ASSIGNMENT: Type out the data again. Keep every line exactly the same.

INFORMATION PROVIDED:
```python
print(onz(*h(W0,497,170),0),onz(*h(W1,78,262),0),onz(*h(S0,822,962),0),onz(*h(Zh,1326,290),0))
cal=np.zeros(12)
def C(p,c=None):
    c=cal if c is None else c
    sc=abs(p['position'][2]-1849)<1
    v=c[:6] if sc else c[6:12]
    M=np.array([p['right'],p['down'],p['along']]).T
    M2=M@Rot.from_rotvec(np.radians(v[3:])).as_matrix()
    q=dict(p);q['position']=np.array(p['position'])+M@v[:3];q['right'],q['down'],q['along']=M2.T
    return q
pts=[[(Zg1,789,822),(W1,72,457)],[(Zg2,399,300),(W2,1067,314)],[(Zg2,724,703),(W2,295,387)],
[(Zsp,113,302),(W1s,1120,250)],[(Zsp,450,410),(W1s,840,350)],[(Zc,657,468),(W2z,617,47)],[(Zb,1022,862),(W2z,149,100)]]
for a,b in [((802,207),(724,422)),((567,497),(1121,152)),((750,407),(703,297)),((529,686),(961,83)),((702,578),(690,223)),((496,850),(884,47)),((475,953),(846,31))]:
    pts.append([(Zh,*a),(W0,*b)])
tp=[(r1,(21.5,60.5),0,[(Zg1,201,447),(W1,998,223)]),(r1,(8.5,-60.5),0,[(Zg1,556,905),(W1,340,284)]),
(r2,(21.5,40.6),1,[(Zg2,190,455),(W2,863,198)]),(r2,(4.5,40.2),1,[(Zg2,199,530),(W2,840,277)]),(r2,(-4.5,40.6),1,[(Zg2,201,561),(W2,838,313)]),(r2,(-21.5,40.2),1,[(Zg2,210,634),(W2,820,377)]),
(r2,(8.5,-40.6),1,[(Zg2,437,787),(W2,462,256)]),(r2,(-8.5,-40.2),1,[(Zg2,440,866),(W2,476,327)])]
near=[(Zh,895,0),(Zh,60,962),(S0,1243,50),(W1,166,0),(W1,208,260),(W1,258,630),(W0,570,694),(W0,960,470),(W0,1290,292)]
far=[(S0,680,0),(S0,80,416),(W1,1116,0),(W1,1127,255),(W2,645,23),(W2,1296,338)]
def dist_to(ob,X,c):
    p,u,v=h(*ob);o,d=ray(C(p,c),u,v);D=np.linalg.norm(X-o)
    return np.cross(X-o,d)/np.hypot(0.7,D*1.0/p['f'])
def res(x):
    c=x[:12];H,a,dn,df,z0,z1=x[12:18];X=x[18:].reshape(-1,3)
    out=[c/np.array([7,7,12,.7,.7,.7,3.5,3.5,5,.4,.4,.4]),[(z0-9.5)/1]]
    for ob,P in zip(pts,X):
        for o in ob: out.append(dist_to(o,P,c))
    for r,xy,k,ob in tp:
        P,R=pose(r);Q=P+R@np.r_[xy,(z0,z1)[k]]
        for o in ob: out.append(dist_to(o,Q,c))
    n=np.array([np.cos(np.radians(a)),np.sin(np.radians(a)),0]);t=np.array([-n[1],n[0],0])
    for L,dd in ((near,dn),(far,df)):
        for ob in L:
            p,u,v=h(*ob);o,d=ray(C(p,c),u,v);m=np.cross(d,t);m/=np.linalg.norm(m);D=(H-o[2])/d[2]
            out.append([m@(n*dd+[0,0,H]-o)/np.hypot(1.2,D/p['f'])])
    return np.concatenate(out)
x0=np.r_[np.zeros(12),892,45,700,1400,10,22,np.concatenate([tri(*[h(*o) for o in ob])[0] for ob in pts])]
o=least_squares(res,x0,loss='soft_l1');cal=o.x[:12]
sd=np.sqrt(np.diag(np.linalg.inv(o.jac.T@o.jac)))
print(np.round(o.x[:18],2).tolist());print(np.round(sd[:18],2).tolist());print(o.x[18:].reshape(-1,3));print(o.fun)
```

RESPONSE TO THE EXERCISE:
```python
print(onz(*h(W0,497,170),0),onz(*h(W1,78,262),0),onz(*h(S0,822,962),0),onz(*h(Zh,1326,290),0))
cal=np.zeros(12)
def C(p,c=None):
    c=cal if c is None else c
    sc=abs(p['position'][2]-1849)<1
    v=c[:6] if sc else c[6:12]
    M=np.array([p['right'],p['down'],p['along']]).T
    M2=M@Rot.from_rotvec(np.radians(v[3:])).as_matrix()
    q=dict(p);q['position']=np.array(p['position'])+M@v[:3];q['right'],q['down'],q['along']=M2.T
    return q
pts=[[(Zg1,789,822),(W1,72,457)],[(Zg2,399,300),(W2,1067,314)],[(Zg2,724,703),(W2,295,387)],
[(Zsp,113,302),(W1s,1120,250)],[(Zsp,450,410),(W1s,840,350)],[(Zc,657,468),(W2z,617,47)],[(Zb,1022,862),(W2z,149,100)]]
for a,b in [((802,207),(724,422)),((567,497),(1121,152)),((750,407),(703,297)),((529,686),(961,83)),((702,578),(690,223)),((496,850),(884,47)),((475,953),(846,31))]:
    pts.append([(Zh,*a),(W0,*b)])
tp=[(r1,(21.5,60.5),0,[(Zg1,201,447),(W1,998,223)]),(r1,(8.5,-60.5),0,[(Zg1,556,905),(W1,340,284)]),
(r2,(21.5,40.6),1,[(Zg2,190,455),(W2,863,198)]),(r2,(4.5,40.2),1,[(Zg2,199,530),(W2,840,277)]),(r2,(-4.5,40.6),1,[(Zg2,201,561),(W2,838,313)]),(r2,(-21.5,40.2),1,[(Zg2,210,634),(W2,820,377)]),
(r2,(8.5,-40.6),1,[(Zg2,437,787),(W2,462,256)]),(r2,(-8.5,-40.2),1,[(Zg2,440,866),(W2,476,327)])]
near=[(Zh,895,0),(Zh,60,962),(S0,1243,50),(W1,166,0),(W1,208,260),(W1,258,630),(W0,570,694),(W0,960,470),(W0,1290,292)]
far=[(S0,680,0),(S0,80,416),(W1,1116,0),(W1,1127,255),(W2,645,23),(W2,1296,338)]
def dist_to(ob,X,c):
    p,u,v=h(*ob);o,d=ray(C(p,c),u,v);D=np.linalg.norm(X-o)
    return np.cross(X-o,d)/np.hypot(0.7,D*1.0/p['f'])
def res(x):
    c=x[:12];H,a,dn,df,z0,z1=x[12:18];X=x[18:].reshape(-1,3)
    out=[c/np.array([7,7,12,.7,.7,.7,3.5,3.5,5,.4,.4,.4]),[(z0-9.5)/1]]
    for ob,P in zip(pts,X):
        for o in ob: out.append(dist_to(o,P,c))
    for r,xy,k,ob in tp:
        P,R=pose(r);Q=P+R@np.r_[xy,(z0,z1)[k]]
        for o in ob: out.append(dist_to(o,Q,c))
    n=np.array([np.cos(np.radians(a)),np.sin(np.radians(a)),0]);t=np.array([-n[1],n[0],0])
    for L,dd in ((near,dn),(far,df)):
        for ob in L:
            p,u,v=h(*ob);o,d=ray(C(p,c),u,v);m=np.cross(d,t);m/=np.linalg.norm(m);D=(H-o[2])/d[2]
            out.append([m@(n*dd+[0,0,H]-o)/np.hypot(1.2,D/p['f'])])
    return np.concatenate(out)
x0=np.r_[np.zeros(12),892,45,700,1400,10,22,np.concatenate([tri(*[h(*o) for o in ob])[0] for ob in pts])]
o=least_squares(res,x0,loss='soft_l1');cal=o.x[:12]
sd=np.sqrt(np.diag(np.linalg.inv(o.jac.T@o.jac)))
print(np.round(o.x[:18],2).tolist());print(np.round(sd[:18],2).tolist());print(o.x[18:].reshape(-1,3));print(o.fun)
```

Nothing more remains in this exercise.